Именно поэтому выбрать характерный материал для истории повседневности бывает чрезвычайно трудно. Стремление использовать художественные тексты (не только литературные, но и кинематографические или живописные) вызывает серьезную и во многом справедливую критику профессиональных историков. Даже «Архипелаг ГУЛАГ» нынешним поколением исследователей воспринимается более как художественное, нежели как исследование, и это во многом справедливо. Когда в 1970–1980-е годы ему приходилось заполнять лакуны советской историографии, на первый план выдвигались свидетельская и исследовательская функции.

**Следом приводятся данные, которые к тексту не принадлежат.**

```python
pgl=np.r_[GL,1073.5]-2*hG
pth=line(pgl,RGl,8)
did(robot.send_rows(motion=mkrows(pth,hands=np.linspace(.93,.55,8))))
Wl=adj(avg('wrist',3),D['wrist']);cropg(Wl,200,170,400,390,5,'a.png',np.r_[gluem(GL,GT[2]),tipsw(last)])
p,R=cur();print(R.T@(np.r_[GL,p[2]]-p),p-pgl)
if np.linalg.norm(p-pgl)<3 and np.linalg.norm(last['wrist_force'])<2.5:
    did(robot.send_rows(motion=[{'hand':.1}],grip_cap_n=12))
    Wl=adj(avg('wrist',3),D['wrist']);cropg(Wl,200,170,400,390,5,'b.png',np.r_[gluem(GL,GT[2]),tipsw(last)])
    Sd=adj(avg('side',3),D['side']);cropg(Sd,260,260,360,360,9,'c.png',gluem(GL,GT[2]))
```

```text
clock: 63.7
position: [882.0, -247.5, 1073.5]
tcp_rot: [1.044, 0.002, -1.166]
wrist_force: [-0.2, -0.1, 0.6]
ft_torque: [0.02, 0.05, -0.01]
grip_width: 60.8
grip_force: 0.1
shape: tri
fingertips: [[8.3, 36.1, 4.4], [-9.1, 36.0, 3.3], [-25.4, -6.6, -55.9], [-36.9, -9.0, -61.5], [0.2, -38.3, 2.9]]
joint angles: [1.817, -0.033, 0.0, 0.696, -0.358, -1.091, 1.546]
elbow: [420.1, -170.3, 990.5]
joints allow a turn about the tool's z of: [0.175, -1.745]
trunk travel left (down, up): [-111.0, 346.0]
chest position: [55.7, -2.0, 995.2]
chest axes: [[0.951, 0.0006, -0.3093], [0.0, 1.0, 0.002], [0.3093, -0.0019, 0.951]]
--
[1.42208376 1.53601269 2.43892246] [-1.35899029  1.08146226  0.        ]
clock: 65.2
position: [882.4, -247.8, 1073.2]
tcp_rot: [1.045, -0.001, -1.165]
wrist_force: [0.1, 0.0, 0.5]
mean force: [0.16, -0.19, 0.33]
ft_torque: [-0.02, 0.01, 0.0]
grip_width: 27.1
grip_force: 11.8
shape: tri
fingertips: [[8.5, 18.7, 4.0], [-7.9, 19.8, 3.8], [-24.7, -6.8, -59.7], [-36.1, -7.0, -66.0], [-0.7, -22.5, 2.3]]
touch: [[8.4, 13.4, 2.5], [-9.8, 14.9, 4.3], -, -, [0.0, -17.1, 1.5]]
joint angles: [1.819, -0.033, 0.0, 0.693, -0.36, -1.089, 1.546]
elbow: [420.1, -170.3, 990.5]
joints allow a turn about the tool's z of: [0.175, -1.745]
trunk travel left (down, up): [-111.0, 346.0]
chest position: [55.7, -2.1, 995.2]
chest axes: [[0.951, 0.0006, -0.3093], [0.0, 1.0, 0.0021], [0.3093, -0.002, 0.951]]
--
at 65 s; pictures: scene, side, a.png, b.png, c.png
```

Сейчас, когда мы знаем о тех временах несравненно больше и из более надежных источников, – эстетическая.
Предлагаемые читателю фрагменты из довольно большого комплекса писем, как кажется, вполне могут занять достойное место в кругу источников по истории послевоенного СССР, поскольку эти письма написаны человеком, в силу ряда причин прочно привязанным к месту обитания, но в то же время обладающему достаточно широким кругозором (скорее в прошлом, чем в настоящем, где он ограничен теми же причинами), стремящемуся к получению и осмыслению информации и обладающему навыками вполне выразительной письменной речи. В то же время автор не претендует на создание самостоятельной картины мира, ни научной, ни художественной, а ограничивается описанием своей частной жизни, лишь попутно фиксируя ее социальные детерминанты. Говоря кратко, этим письмам веришь, причем веришь не как литературному произведению, а как подлинному свидетельству о жизни.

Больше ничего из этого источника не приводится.